Collects all ancient literary evidence for Samothrace and its mysteries, providing original Greek and Latin texts as well as English translations: 241 citations total. Organization is by subject matter—e.g., physical and economic geography, legends and histories, the religion of the sanctuary, the fame and influence of the cult in the ancient world, and characteristics of the cult. Appendices include a chronological accounting of sources as well as proper names.
Matsas, Dimitris. 2010. Problems in island archaeology: Towards an archaeology of religion on Samothrace. In Samothracian connections: Essays in honor of James R. McCredie. Edited by Bonna D. Wescoat and Olga Palagia, 33–49. Oxford: Oxbow Books.
Three case studies index a shift from connectivity to insularity over the longue duree of Samothrace’s history. These are Minoan clay mini-documents at Mikro Vouni, from the eighteenth century BCE; the advent of monumental architecture at the sanctuary of the Great Gods, from the fourth through third centuries BCE; and the acquisition of territories spread out over much of the island by the Athonite convent of Ivrion in the eighteenth century CE.
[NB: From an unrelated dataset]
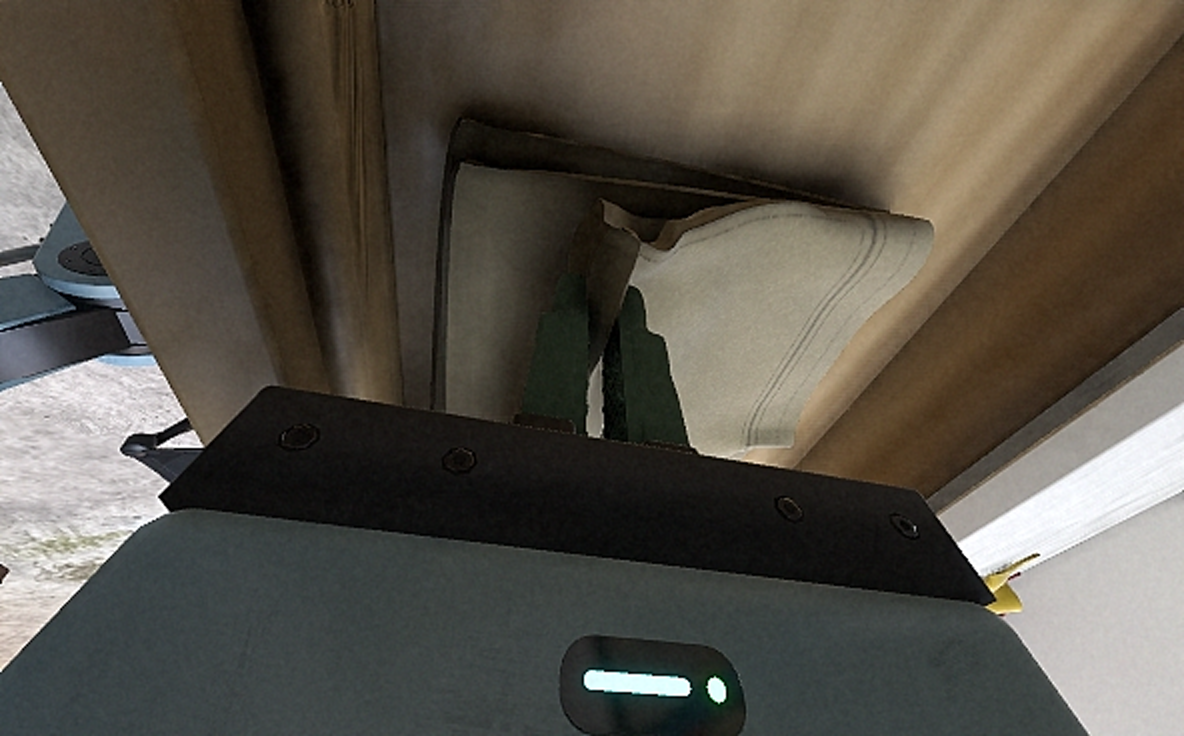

Matsas, Dimitris, and Argiris Bakirtzis. 2001. Samothrace: A short cultural guide. 2d ed. Athens: Municipality of Samothrace.
Concise, well-illustrated introduction to the ethnography, history, natural resources, and archaeological research of Samothrace, including the ancient town and the north and south coasts, with consideration of villages, workshops, Byzantine churches, monasteries, fortifications, and the prehistoric remains at Mikró Vouní and Mandal Panagia.